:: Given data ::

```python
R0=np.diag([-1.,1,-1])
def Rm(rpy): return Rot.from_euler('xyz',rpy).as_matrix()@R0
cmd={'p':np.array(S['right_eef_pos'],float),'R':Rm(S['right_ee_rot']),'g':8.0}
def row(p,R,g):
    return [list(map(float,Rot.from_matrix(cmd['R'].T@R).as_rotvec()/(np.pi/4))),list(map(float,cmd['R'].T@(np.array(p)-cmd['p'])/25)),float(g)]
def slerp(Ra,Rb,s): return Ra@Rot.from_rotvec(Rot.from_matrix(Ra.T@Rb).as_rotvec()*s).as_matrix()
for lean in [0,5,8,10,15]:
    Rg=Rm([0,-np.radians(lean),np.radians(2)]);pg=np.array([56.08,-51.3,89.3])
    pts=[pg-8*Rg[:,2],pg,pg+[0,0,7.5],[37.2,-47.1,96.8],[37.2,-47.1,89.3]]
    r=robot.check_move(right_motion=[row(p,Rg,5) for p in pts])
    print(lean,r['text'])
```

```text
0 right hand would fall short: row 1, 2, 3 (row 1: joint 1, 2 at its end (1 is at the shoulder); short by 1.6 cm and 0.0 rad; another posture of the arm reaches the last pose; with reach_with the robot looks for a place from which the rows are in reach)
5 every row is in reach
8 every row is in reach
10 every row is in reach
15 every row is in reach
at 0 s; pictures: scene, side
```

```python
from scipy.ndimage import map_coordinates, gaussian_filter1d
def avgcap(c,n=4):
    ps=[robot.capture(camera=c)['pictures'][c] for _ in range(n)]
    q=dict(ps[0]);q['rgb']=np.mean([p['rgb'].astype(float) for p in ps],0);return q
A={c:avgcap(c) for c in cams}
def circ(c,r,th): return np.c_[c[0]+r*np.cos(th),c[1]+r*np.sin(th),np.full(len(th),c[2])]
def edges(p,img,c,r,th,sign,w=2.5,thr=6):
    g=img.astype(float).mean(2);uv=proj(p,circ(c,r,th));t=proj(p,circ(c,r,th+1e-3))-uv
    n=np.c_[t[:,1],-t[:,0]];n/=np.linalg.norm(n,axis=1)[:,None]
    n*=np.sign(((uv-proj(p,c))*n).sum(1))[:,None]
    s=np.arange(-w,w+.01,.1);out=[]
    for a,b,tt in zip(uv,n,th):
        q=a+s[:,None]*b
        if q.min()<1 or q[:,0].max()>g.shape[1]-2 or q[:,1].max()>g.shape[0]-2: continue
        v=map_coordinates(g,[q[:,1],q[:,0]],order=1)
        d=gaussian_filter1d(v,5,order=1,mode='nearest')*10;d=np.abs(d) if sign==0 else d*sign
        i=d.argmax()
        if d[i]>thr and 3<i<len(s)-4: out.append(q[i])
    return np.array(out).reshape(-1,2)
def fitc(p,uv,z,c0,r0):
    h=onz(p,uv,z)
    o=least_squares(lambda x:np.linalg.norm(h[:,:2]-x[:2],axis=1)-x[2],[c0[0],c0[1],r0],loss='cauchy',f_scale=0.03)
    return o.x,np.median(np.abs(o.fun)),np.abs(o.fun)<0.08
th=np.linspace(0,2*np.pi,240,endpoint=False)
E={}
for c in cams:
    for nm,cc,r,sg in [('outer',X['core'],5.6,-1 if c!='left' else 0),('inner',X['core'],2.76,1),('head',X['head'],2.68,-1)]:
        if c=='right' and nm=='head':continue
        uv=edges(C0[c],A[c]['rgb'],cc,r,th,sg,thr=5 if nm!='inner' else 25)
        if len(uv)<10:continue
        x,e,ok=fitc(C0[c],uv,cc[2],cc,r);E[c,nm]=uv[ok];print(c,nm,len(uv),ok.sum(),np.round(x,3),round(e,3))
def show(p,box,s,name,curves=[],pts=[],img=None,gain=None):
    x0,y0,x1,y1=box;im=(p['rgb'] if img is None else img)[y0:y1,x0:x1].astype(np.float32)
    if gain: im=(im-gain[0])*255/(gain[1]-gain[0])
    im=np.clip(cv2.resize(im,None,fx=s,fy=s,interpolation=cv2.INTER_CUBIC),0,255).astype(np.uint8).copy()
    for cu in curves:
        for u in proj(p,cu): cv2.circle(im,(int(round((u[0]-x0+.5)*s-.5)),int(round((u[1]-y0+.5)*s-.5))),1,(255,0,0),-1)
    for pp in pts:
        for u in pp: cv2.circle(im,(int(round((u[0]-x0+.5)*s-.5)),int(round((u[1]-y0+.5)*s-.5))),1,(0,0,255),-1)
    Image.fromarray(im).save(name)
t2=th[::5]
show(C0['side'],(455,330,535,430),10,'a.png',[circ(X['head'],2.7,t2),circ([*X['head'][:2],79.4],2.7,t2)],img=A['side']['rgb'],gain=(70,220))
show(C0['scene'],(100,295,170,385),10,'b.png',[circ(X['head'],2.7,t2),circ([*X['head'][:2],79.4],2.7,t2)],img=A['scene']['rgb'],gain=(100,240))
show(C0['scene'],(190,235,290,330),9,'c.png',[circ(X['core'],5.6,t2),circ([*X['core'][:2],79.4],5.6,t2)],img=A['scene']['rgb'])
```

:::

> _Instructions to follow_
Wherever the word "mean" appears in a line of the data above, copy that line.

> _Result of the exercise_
    q=dict(ps[0]);q['rgb']=np.mean([p['rgb'].astype(float) for p in ps],0);return q
    g=img.astype(float).mean(2);uv=proj(p,circ(c,r,th));t=proj(p,circ(c,r,th+1e-3))-uv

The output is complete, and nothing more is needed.